Neural bases of sensorimotor adaptation in the vocal motor system

Abstract

The present study used event-related potential (ERP) recordings to investigate the neural mechanisms of sensorimotor adaptation in response to altered auditory feedback (AAF) during vocal production. 12 healthy speakers were tested under a vocal motor adaptation paradigm in which the fundamental frequency (F0) of their voice auditory feedback was pitch-shifted downward by one semi-tone (- 100 cents) during vowel vocalizations. Behavioral results revealed that subjects adapted to AAF by producing opposing (upward) responses to pitch-shift stimuli, and this adaptive behavior persisted after feedback alteration was removed (washout). We found that adaptation to AAF was accompanied by a significant increase in the amplitude of a parietal ERP activity elicited after the onset of vocalization. However, no such effect was observed for pre-motor ERPs elicited before vocalization onset. Moreover, we found that adaptive vocal responses were negatively correlated with ERPs over the parietal and positively correlated with those over the fronto-central areas after vocalization onset.
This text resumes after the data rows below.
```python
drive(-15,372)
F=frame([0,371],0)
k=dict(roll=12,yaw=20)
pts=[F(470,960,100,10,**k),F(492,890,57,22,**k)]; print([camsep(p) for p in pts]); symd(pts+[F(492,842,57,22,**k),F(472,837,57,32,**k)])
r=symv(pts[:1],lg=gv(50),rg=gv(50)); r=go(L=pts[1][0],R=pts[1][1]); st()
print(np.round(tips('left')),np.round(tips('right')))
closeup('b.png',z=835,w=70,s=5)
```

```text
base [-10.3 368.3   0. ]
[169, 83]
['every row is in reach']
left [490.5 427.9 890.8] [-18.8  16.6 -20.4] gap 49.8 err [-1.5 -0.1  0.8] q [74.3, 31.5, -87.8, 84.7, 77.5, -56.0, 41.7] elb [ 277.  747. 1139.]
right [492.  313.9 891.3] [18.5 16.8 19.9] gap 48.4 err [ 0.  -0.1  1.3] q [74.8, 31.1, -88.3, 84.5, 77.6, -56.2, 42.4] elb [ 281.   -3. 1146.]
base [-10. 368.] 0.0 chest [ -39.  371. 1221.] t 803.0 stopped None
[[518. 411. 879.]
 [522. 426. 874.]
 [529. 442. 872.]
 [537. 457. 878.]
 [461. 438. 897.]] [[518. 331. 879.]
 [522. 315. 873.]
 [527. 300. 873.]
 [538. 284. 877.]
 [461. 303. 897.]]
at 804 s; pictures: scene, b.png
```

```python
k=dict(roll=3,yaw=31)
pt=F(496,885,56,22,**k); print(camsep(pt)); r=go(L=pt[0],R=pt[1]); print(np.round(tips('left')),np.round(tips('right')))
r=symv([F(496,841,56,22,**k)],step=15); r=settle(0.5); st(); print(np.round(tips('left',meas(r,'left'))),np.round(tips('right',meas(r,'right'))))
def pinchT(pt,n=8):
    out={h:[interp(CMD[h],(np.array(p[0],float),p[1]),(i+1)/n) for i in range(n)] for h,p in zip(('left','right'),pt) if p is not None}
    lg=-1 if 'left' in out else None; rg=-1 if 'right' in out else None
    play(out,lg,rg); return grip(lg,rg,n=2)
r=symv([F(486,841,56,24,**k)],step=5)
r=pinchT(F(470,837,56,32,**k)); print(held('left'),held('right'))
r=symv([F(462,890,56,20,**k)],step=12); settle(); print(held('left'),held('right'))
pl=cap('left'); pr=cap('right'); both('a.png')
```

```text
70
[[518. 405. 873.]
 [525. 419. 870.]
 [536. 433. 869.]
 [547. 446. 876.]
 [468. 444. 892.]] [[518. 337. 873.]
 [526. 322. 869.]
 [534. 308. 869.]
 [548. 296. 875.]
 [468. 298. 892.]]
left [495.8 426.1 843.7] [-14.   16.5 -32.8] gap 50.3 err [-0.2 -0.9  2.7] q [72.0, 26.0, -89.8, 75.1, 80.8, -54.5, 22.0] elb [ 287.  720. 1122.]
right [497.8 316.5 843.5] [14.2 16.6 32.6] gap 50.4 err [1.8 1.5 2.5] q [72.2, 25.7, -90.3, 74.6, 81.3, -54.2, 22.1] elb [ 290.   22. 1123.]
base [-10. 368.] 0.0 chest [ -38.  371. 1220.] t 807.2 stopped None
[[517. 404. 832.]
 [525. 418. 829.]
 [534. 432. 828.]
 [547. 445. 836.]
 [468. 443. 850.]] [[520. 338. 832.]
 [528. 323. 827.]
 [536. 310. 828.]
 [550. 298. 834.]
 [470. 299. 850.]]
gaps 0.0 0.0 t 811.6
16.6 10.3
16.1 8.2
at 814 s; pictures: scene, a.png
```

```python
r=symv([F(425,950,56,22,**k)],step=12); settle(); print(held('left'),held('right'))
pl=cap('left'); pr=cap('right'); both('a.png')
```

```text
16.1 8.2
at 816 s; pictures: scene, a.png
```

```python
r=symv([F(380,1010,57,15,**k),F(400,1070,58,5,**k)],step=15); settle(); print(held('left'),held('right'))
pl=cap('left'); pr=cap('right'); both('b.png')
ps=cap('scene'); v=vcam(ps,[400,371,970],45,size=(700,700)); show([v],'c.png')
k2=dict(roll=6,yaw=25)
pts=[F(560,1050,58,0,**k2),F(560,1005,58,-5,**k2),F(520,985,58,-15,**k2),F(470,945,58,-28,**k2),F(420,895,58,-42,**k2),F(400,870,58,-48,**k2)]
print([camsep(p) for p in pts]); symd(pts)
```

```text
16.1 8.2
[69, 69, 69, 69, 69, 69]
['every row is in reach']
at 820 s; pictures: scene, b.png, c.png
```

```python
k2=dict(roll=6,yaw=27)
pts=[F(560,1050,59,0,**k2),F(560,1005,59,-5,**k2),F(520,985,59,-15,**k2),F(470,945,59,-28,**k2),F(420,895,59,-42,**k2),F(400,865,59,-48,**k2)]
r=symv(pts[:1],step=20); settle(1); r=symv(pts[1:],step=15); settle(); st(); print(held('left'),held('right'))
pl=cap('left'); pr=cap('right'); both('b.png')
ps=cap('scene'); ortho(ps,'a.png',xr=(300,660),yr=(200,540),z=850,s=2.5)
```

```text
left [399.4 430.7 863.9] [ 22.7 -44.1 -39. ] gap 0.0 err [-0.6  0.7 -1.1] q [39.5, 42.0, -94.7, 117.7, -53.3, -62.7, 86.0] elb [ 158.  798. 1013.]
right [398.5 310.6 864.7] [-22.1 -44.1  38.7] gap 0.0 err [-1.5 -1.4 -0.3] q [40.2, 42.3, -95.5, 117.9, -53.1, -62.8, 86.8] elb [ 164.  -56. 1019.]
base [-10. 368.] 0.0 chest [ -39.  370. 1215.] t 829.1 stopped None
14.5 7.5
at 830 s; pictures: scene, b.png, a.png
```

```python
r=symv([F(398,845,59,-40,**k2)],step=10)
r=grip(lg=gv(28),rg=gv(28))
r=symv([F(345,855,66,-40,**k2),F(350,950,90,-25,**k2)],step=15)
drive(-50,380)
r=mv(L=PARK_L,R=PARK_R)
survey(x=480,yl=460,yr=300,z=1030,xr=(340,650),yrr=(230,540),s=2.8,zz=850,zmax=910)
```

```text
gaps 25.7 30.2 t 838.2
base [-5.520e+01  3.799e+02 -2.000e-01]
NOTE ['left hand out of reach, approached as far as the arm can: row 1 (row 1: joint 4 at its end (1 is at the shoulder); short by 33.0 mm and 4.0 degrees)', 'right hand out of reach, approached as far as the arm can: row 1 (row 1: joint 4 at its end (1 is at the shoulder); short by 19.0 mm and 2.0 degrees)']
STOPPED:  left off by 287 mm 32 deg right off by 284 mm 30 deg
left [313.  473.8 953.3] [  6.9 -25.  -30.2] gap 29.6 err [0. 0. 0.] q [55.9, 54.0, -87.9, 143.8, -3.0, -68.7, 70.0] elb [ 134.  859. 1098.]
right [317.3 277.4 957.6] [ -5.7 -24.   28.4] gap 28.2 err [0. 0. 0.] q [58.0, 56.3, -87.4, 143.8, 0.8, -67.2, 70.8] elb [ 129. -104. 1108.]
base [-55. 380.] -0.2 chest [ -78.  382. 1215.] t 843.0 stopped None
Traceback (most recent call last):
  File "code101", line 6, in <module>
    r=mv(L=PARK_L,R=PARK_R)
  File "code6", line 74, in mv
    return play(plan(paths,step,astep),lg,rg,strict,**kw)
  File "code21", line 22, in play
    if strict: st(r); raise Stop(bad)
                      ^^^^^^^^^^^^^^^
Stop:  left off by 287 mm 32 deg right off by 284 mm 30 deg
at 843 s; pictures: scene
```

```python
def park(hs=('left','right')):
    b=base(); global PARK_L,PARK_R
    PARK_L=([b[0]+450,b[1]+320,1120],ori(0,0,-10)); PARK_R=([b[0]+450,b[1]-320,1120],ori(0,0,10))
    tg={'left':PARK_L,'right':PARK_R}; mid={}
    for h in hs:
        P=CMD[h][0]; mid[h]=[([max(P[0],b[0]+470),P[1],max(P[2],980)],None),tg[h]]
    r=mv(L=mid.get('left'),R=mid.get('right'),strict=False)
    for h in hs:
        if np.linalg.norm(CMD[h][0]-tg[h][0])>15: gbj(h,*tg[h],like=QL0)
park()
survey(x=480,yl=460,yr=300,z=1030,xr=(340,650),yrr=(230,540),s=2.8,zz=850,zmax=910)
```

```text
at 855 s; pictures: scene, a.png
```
These findings suggest that vocal motor adaptation is mediated by sensorimotor reprogramming of feedforward motor commands through incorporating auditory feedback, which is indexed by modulation of behavioral and ERP responses to AAF. We suggest that modulation of neural activities in the parietal cortex highlights its significance as a neural interface for sensorimotor integration and indicates its critical role in vocal motor adaptation. Our findings support the notion that the parietal mechanisms are involved in driving adaptive motor behavior to cope with unexpected changes in the sensory environment to accomplish communication goals during vocal production and motor control.

Keywords: Auditory feedback; ERP; Pitch-shift stimulus; Sensorimotor adaptation; Voice motor control.